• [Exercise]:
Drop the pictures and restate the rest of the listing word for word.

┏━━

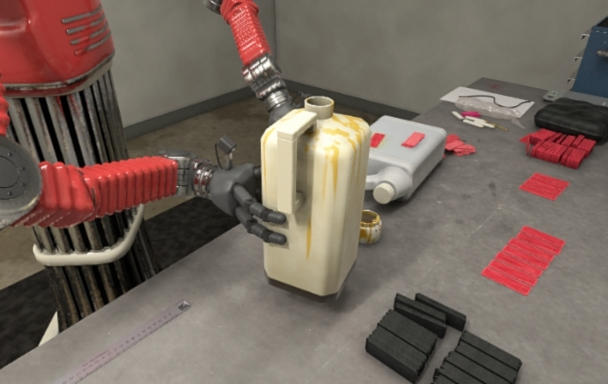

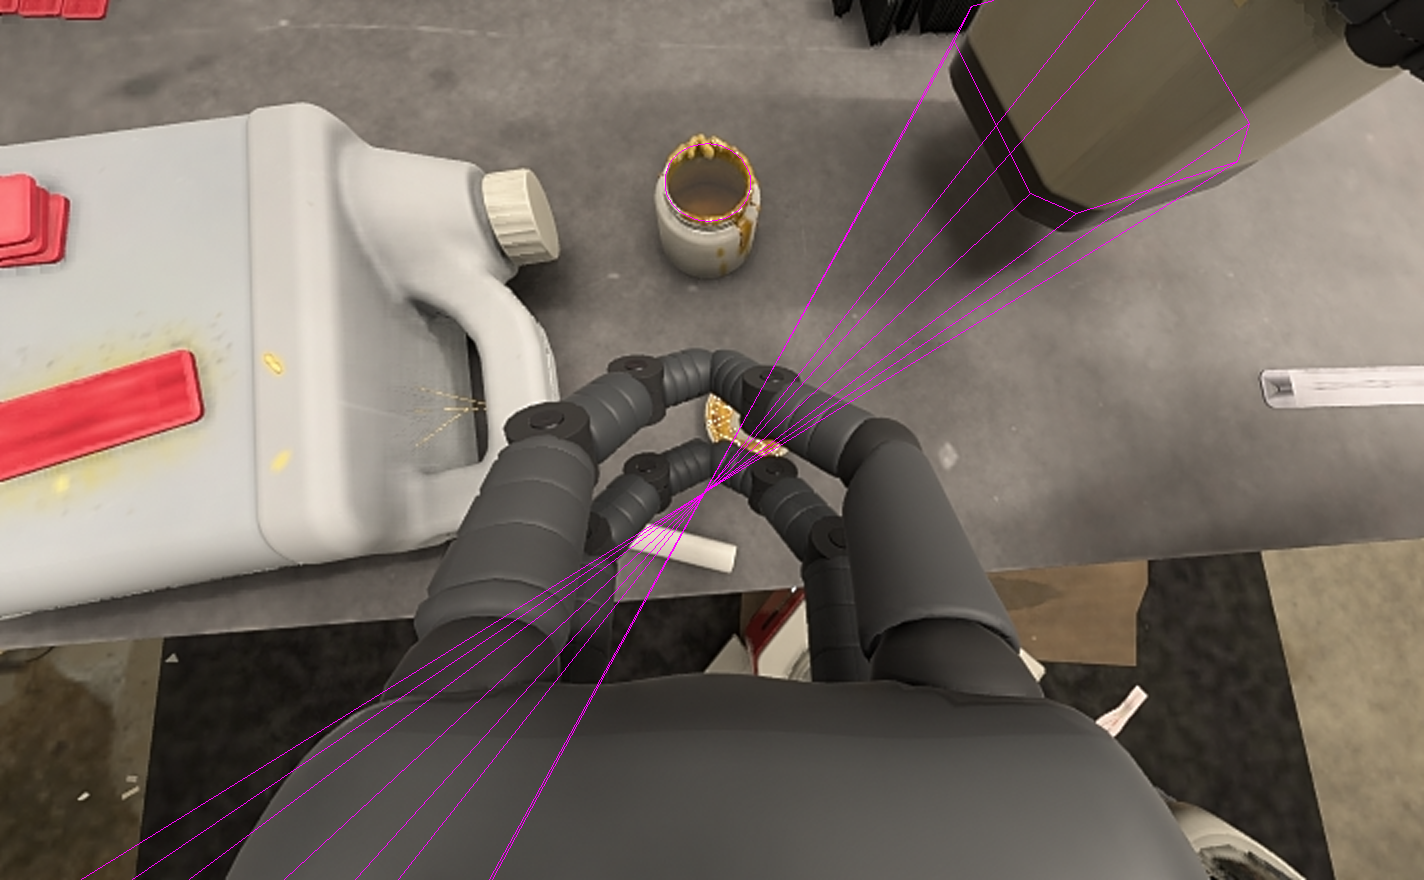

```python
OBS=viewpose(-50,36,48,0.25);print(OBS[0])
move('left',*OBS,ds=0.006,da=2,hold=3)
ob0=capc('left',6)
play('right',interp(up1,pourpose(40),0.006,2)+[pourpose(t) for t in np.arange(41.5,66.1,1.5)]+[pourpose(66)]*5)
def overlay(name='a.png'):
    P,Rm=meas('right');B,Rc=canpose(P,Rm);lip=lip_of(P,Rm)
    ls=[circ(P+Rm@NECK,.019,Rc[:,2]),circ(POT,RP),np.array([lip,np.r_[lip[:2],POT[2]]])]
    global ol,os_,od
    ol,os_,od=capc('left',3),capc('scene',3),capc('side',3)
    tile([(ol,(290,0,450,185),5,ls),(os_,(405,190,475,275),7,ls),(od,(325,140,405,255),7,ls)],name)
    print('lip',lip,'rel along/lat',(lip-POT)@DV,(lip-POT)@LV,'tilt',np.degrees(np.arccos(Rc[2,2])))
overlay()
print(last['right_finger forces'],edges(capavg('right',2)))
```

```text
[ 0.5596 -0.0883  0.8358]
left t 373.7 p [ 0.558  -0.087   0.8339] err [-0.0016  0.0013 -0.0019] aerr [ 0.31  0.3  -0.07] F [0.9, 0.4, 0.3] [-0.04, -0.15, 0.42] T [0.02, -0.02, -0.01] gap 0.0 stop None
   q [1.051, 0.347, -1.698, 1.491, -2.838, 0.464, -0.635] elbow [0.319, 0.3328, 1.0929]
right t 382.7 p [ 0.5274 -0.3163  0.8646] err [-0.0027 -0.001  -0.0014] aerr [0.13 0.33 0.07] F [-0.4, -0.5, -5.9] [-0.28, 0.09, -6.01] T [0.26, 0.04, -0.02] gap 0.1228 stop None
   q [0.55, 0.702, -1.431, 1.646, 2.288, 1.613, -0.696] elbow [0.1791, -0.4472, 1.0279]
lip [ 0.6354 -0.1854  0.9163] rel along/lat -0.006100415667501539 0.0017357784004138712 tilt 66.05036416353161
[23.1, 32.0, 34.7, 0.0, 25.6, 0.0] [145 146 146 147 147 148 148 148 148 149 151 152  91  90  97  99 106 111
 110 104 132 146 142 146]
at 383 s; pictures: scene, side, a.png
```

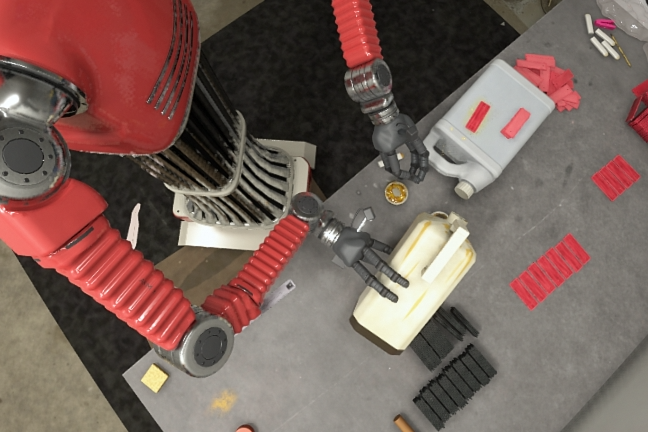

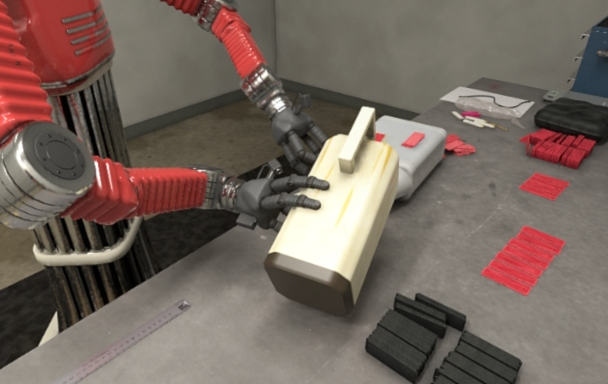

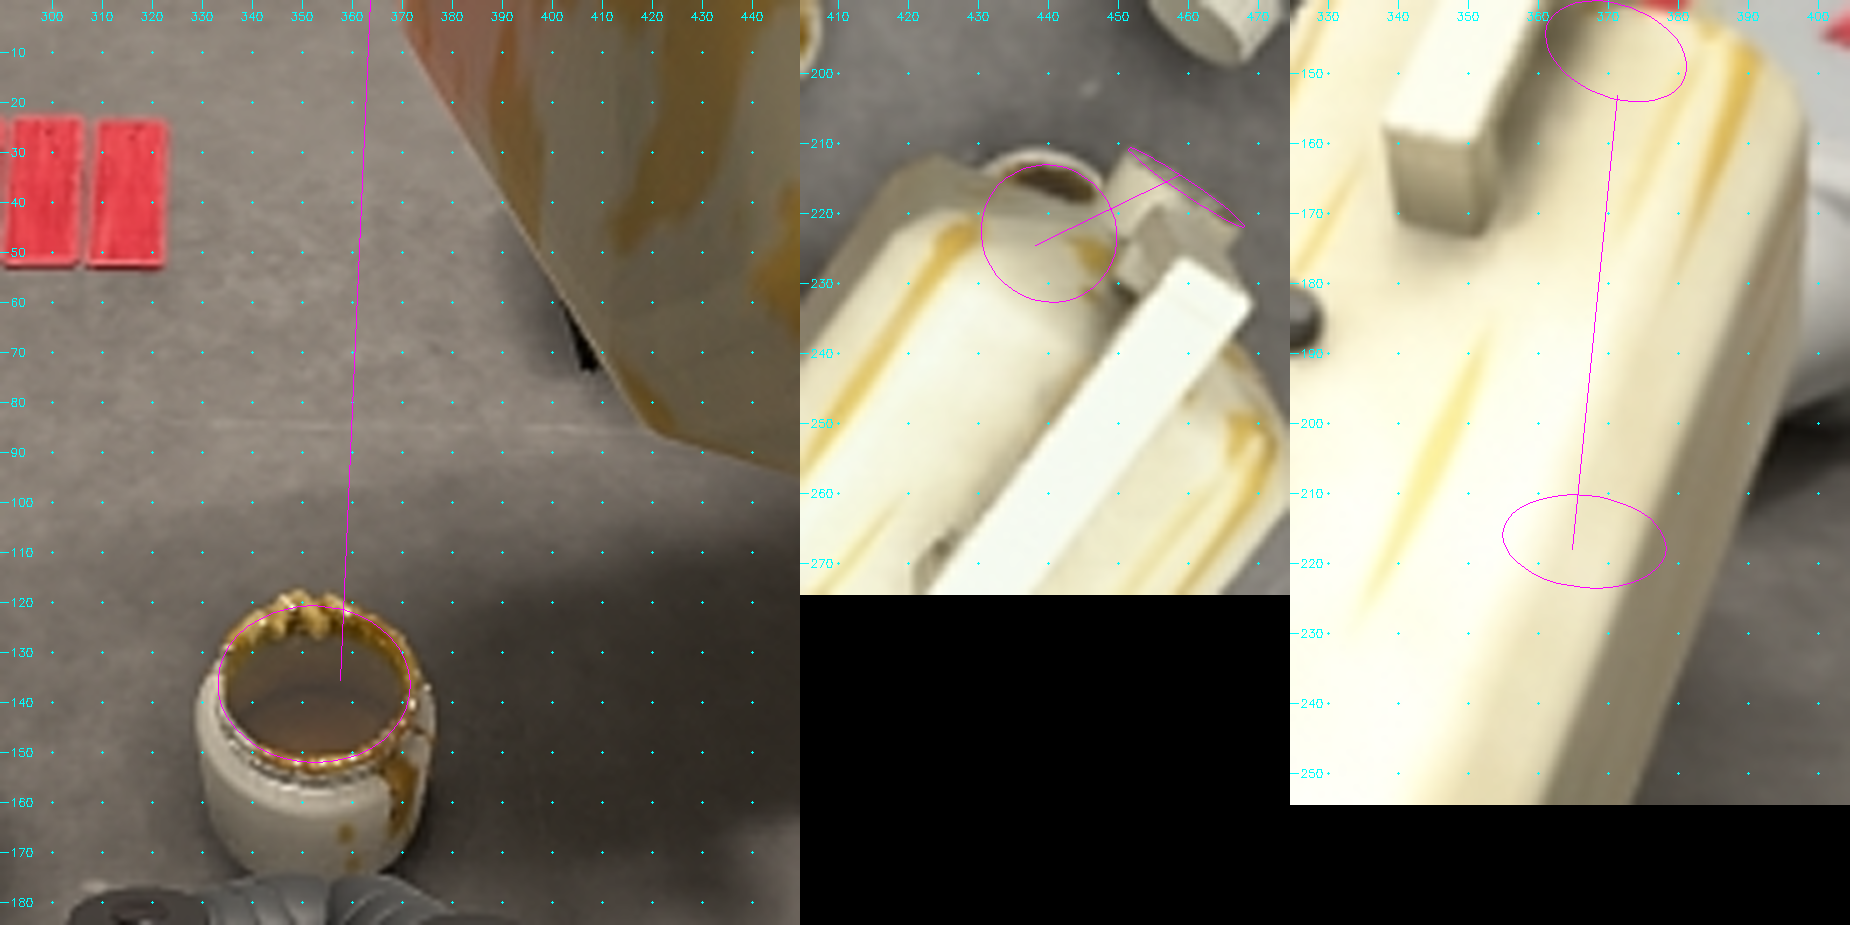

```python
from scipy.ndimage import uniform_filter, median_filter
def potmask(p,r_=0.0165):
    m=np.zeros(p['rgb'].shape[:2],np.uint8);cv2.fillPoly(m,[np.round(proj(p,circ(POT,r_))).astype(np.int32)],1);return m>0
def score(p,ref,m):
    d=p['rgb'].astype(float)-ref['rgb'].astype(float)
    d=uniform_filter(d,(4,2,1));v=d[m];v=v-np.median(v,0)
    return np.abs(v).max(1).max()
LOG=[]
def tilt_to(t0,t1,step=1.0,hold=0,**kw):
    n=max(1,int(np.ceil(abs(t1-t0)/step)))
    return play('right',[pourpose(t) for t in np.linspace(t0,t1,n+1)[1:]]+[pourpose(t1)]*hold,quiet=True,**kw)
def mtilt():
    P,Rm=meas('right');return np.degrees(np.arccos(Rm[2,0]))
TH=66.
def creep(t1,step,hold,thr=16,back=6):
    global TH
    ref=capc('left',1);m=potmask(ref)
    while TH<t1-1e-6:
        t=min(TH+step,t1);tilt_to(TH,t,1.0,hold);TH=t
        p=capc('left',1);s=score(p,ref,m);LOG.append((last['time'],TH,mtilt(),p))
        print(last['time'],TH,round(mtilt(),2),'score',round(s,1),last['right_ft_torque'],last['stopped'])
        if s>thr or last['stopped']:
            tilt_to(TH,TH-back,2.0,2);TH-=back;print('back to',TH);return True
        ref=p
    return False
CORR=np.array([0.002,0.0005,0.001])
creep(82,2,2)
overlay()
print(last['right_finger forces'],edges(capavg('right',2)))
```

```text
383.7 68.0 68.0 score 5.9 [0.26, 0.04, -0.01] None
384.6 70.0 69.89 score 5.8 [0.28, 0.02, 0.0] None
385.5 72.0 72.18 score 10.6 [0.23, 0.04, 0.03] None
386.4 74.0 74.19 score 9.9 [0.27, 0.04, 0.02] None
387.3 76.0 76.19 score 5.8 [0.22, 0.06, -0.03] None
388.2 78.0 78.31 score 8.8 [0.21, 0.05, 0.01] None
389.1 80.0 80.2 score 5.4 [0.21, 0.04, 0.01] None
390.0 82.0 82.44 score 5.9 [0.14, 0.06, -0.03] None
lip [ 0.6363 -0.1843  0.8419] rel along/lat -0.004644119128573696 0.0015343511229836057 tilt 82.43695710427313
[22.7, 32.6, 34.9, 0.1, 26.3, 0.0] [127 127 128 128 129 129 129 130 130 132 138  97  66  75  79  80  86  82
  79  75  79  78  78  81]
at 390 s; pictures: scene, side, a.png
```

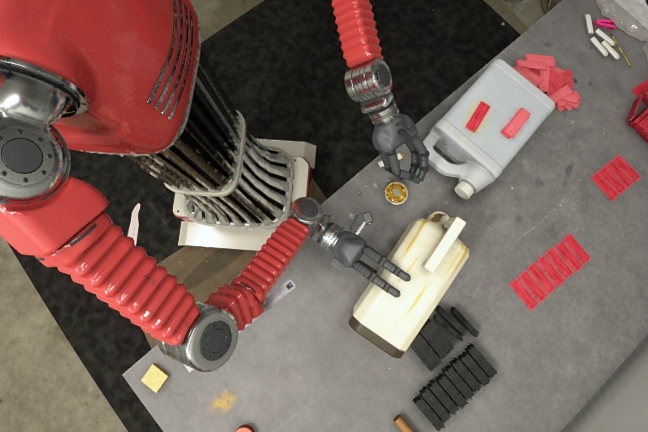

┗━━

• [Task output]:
```python
OBS=viewpose(-50,36,48,0.25);print(OBS[0])
move('left',*OBS,ds=0.006,da=2,hold=3)
ob0=capc('left',6)
play('right',interp(up1,pourpose(40),0.006,2)+[pourpose(t) for t in np.arange(41.5,66.1,1.5)]+[pourpose(66)]*5)
def overlay(name='a.png'):
    P,Rm=meas('right');B,Rc=canpose(P,Rm);lip=lip_of(P,Rm)
    ls=[circ(P+Rm@NECK,.019,Rc[:,2]),circ(POT,RP),np.array([lip,np.r_[lip[:2],POT[2]]])]
    global ol,os_,od
    ol,os_,od=capc('left',3),capc('scene',3),capc('side',3)
    tile([(ol,(290,0,450,185),5,ls),(os_,(405,190,475,275),7,ls),(od,(325,140,405,255),7,ls)],name)
    print('lip',lip,'rel along/lat',(lip-POT)@DV,(lip-POT)@LV,'tilt',np.degrees(np.arccos(Rc[2,2])))
overlay()
print(last['right_finger forces'],edges(capavg('right',2)))
```

```text
[ 0.5596 -0.0883  0.8358]
left t 373.7 p [ 0.558  -0.087   0.8339] err [-0.0016  0.0013 -0.0019] aerr [ 0.31  0.3  -0.07] F [0.9, 0.4, 0.3] [-0.04, -0.15, 0.42] T [0.02, -0.02, -0.01] gap 0.0 stop None
   q [1.051, 0.347, -1.698, 1.491, -2.838, 0.464, -0.635] elbow [0.319, 0.3328, 1.0929]
right t 382.7 p [ 0.5274 -0.3163  0.8646] err [-0.0027 -0.001  -0.0014] aerr [0.13 0.33 0.07] F [-0.4, -0.5, -5.9] [-0.28, 0.09, -6.01] T [0.26, 0.04, -0.02] gap 0.1228 stop None
   q [0.55, 0.702, -1.431, 1.646, 2.288, 1.613, -0.696] elbow [0.1791, -0.4472, 1.0279]
lip [ 0.6354 -0.1854  0.9163] rel along/lat -0.006100415667501539 0.0017357784004138712 tilt 66.05036416353161
[23.1, 32.0, 34.7, 0.0, 25.6, 0.0] [145 146 146 147 147 148 148 148 148 149 151 152  91  90  97  99 106 111
 110 104 132 146 142 146]
at 383 s; pictures: scene, side, a.png
```




```python
from scipy.ndimage import uniform_filter, median_filter
def potmask(p,r_=0.0165):
    m=np.zeros(p['rgb'].shape[:2],np.uint8);cv2.fillPoly(m,[np.round(proj(p,circ(POT,r_))).astype(np.int32)],1);return m>0
def score(p,ref,m):
    d=p['rgb'].astype(float)-ref['rgb'].astype(float)
    d=uniform_filter(d,(4,2,1));v=d[m];v=v-np.median(v,0)
    return np.abs(v).max(1).max()
LOG=[]
def tilt_to(t0,t1,step=1.0,hold=0,**kw):
    n=max(1,int(np.ceil(abs(t1-t0)/step)))
    return play('right',[pourpose(t) for t in np.linspace(t0,t1,n+1)[1:]]+[pourpose(t1)]*hold,quiet=True,**kw)
def mtilt():
    P,Rm=meas('right');return np.degrees(np.arccos(Rm[2,0]))
TH=66.
def creep(t1,step,hold,thr=16,back=6):
    global TH
    ref=capc('left',1);m=potmask(ref)
    while TH<t1-1e-6:
        t=min(TH+step,t1);tilt_to(TH,t,1.0,hold);TH=t
        p=capc('left',1);s=score(p,ref,m);LOG.append((last['time'],TH,mtilt(),p))
        print(last['time'],TH,round(mtilt(),2),'score',round(s,1),last['right_ft_torque'],last['stopped'])
        if s>thr or last['stopped']:
            tilt_to(TH,TH-back,2.0,2);TH-=back;print('back to',TH);return True
        ref=p
    return False
CORR=np.array([0.002,0.0005,0.001])
creep(82,2,2)
overlay()
print(last['right_finger forces'],edges(capavg('right',2)))
```

```text
383.7 68.0 68.0 score 5.9 [0.26, 0.04, -0.01] None
384.6 70.0 69.89 score 5.8 [0.28, 0.02, 0.0] None
385.5 72.0 72.18 score 10.6 [0.23, 0.04, 0.03] None
386.4 74.0 74.19 score 9.9 [0.27, 0.04, 0.02] None
387.3 76.0 76.19 score 5.8 [0.22, 0.06, -0.03] None
388.2 78.0 78.31 score 8.8 [0.21, 0.05, 0.01] None
389.1 80.0 80.2 score 5.4 [0.21, 0.04, 0.01] None
390.0 82.0 82.44 score 5.9 [0.14, 0.06, -0.03] None
lip [ 0.6363 -0.1843  0.8419] rel along/lat -0.004644119128573696 0.0015343511229836057 tilt 82.43695710427313
[22.7, 32.6, 34.9, 0.1, 26.3, 0.0] [127 127 128 128 129 129 129 130 130 132 138  97  66  75  79  80  86  82
  79  75  79  78  78  81]
at 390 s; pictures: scene, side, a.png
```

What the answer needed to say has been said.